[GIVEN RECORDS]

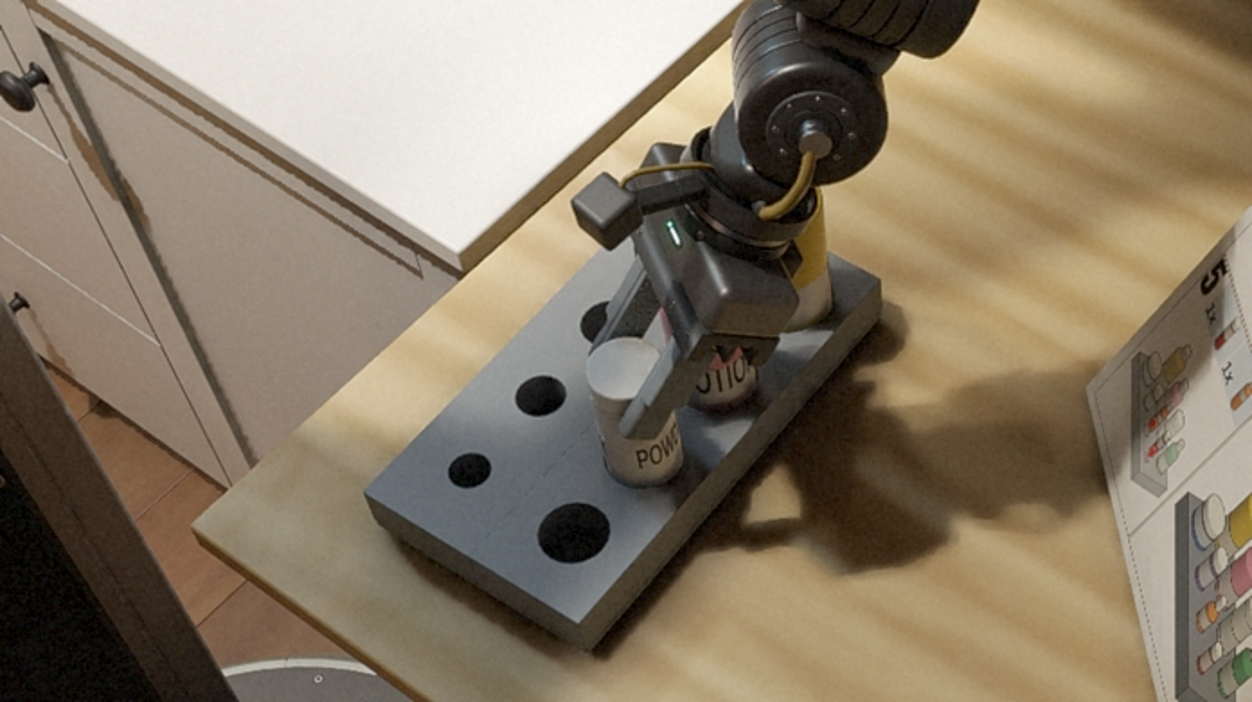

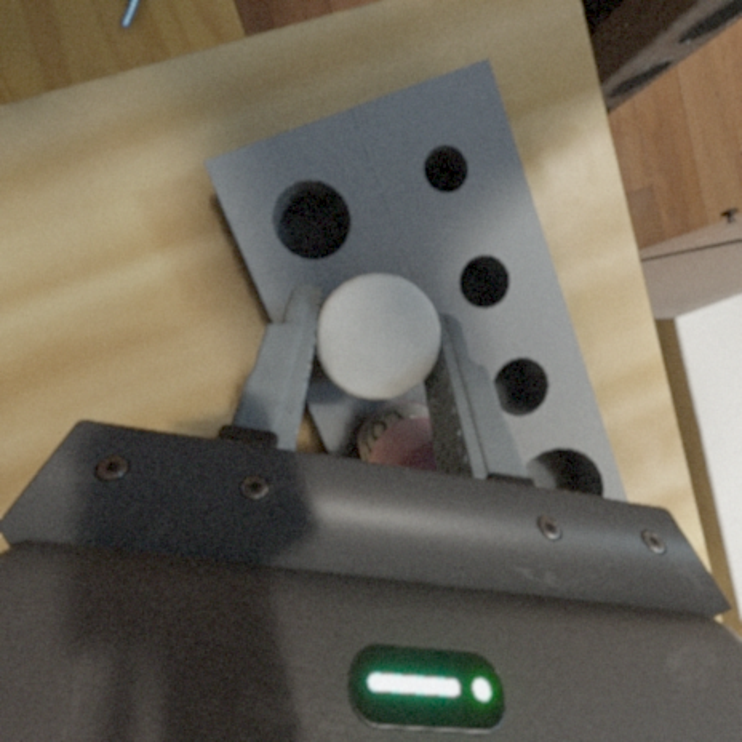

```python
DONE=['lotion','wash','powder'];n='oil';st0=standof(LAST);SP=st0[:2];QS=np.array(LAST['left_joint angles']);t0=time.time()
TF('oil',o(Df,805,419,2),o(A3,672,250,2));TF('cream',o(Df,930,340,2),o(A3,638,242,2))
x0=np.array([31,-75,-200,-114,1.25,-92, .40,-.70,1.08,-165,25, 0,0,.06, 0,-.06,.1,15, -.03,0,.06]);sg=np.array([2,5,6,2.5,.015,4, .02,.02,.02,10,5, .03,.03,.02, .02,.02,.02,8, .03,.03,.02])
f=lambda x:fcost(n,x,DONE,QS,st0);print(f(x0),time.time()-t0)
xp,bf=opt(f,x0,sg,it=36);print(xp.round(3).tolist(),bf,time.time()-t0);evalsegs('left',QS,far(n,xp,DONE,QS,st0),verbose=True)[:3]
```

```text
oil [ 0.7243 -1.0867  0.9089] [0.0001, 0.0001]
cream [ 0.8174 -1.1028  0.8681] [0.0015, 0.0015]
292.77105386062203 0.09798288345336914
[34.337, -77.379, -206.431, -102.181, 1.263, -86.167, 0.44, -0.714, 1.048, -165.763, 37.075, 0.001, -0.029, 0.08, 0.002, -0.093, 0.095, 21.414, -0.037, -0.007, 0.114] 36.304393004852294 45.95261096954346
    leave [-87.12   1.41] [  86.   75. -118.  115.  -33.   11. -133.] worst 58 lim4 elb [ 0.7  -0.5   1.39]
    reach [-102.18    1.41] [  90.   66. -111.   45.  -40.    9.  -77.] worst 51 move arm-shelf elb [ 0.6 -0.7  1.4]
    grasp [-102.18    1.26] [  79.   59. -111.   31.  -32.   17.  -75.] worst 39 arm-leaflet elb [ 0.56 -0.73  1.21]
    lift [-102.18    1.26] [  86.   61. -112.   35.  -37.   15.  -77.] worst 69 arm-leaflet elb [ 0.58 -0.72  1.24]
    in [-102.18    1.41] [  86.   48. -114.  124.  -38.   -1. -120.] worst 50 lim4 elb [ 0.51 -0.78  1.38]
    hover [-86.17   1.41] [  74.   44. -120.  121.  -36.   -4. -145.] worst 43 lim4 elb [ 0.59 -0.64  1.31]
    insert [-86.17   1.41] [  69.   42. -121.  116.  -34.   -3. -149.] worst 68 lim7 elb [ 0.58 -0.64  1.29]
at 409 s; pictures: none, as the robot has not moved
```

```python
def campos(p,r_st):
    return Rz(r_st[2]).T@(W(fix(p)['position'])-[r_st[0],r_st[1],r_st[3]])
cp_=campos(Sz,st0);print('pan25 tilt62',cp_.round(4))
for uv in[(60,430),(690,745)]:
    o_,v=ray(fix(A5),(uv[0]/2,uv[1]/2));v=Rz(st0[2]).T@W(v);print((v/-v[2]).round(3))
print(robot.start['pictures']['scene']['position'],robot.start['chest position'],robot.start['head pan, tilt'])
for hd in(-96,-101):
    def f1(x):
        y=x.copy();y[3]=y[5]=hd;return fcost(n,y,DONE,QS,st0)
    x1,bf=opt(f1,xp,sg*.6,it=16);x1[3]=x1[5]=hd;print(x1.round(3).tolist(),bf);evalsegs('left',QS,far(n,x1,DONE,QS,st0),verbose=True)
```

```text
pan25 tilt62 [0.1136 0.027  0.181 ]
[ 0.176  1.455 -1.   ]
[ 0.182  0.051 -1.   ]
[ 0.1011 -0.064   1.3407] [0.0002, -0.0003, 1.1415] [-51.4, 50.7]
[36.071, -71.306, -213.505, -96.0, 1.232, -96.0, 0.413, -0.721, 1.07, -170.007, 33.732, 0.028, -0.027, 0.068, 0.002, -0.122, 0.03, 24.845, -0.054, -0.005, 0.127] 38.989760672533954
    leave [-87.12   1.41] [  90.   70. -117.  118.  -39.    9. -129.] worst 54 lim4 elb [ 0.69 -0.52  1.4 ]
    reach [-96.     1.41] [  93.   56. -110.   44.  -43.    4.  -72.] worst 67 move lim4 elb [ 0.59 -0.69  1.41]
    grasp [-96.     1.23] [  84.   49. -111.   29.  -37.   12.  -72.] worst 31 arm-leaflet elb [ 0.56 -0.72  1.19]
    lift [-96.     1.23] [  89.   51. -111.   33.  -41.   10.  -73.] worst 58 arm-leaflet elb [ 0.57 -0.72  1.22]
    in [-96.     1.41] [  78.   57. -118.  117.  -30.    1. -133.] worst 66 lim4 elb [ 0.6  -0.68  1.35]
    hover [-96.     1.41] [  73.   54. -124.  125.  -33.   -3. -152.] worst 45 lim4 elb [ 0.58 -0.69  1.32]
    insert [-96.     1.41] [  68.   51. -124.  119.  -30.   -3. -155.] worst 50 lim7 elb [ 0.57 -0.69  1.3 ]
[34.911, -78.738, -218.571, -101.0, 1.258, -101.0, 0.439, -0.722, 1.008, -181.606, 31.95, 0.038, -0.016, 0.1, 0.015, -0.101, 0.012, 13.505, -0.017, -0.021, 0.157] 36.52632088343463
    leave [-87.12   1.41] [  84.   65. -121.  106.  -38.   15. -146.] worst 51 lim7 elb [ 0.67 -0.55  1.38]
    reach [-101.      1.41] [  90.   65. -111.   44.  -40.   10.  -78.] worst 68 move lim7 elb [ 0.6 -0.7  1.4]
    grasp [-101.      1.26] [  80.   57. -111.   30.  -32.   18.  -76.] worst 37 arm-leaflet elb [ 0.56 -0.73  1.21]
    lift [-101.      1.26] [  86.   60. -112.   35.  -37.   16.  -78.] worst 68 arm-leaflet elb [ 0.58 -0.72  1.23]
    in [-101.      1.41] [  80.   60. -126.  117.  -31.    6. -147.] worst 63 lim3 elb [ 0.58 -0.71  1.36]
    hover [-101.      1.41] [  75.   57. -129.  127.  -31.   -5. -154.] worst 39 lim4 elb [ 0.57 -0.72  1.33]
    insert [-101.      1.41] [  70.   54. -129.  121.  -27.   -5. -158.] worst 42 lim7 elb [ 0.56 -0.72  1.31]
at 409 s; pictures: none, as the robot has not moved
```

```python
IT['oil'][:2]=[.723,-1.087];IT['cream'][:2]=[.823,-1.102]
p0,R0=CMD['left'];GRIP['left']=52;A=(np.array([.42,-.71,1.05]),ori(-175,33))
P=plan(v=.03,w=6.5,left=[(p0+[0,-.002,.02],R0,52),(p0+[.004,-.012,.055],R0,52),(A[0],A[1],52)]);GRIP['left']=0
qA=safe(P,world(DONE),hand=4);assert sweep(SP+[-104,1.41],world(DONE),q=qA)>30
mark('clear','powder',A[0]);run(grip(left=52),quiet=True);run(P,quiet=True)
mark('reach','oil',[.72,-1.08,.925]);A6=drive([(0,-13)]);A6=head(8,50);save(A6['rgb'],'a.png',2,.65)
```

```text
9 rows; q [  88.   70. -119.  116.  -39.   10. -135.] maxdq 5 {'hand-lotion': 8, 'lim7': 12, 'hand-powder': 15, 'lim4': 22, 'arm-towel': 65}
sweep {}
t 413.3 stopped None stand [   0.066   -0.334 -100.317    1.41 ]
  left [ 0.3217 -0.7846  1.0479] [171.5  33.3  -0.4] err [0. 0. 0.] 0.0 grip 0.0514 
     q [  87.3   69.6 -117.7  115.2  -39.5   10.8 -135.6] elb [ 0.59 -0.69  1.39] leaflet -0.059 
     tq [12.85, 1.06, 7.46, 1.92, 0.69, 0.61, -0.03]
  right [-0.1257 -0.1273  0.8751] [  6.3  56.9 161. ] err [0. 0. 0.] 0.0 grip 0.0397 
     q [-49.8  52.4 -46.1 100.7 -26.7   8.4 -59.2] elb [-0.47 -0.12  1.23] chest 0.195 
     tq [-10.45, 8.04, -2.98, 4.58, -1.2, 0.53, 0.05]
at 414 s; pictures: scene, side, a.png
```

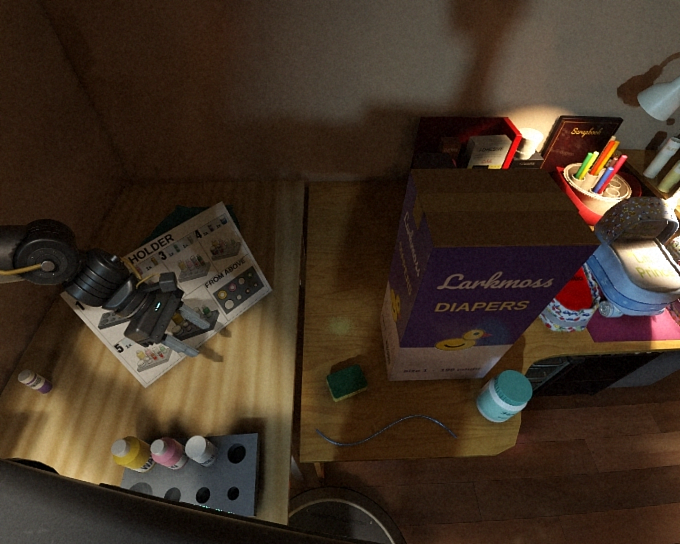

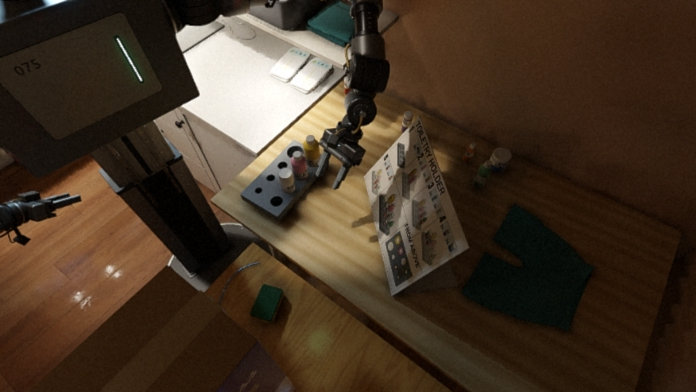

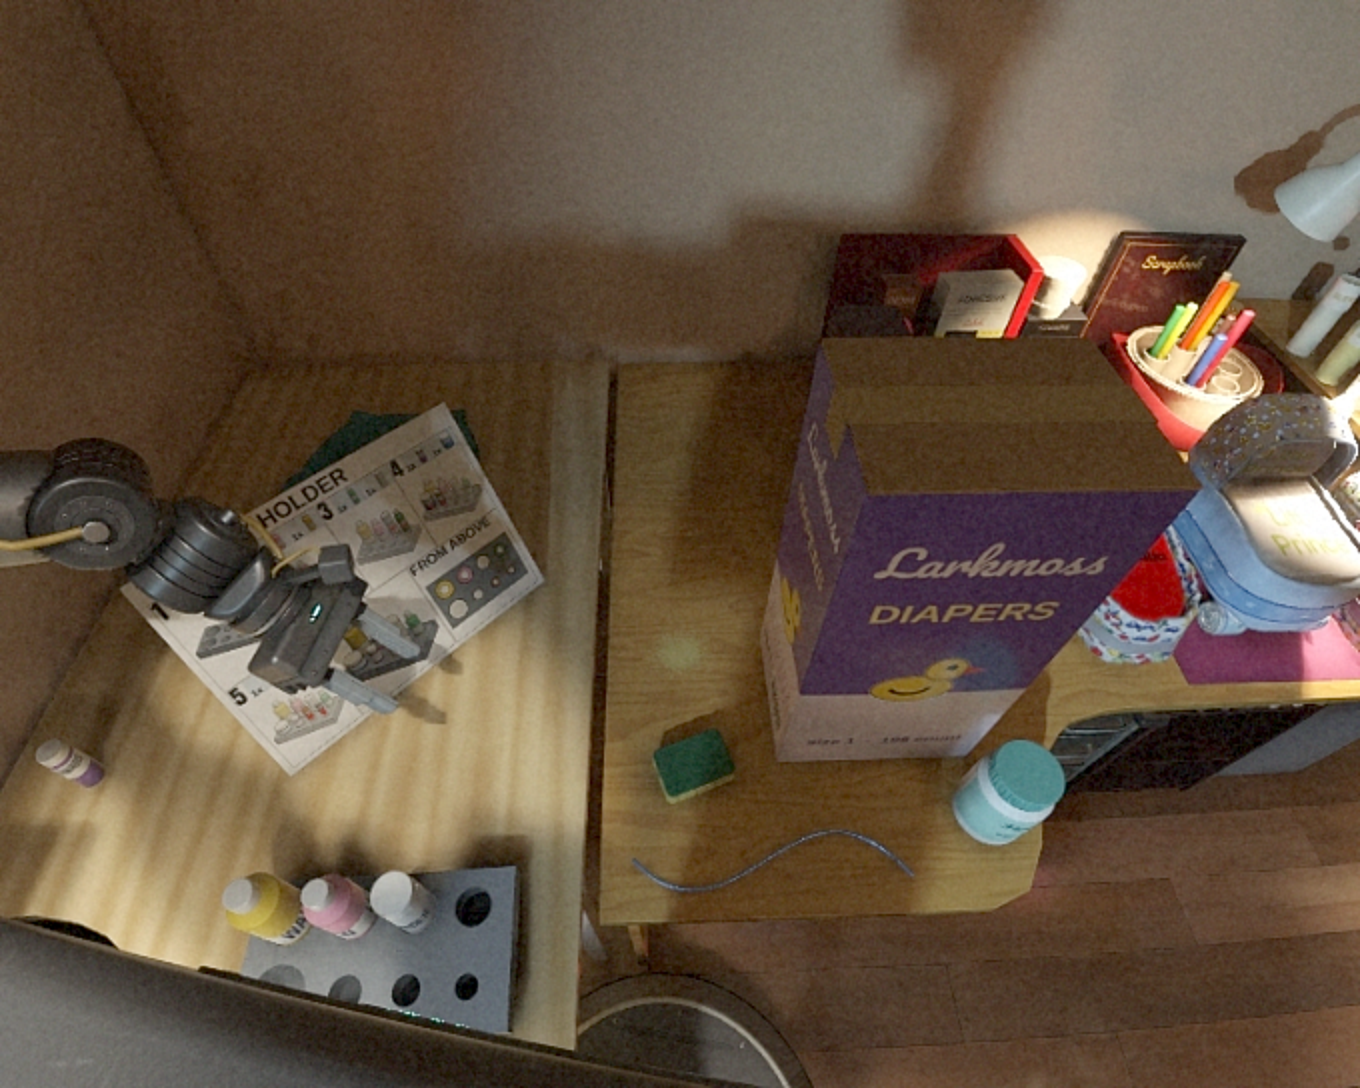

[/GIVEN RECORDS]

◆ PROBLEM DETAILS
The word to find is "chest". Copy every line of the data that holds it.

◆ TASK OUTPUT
print(robot.start['pictures']['scene']['position'],robot.start['chest position'],robot.start['head pan, tilt'])
     q [-49.8  52.4 -46.1 100.7 -26.7   8.4 -59.2] elb [-0.47 -0.12  1.23] chest 0.195 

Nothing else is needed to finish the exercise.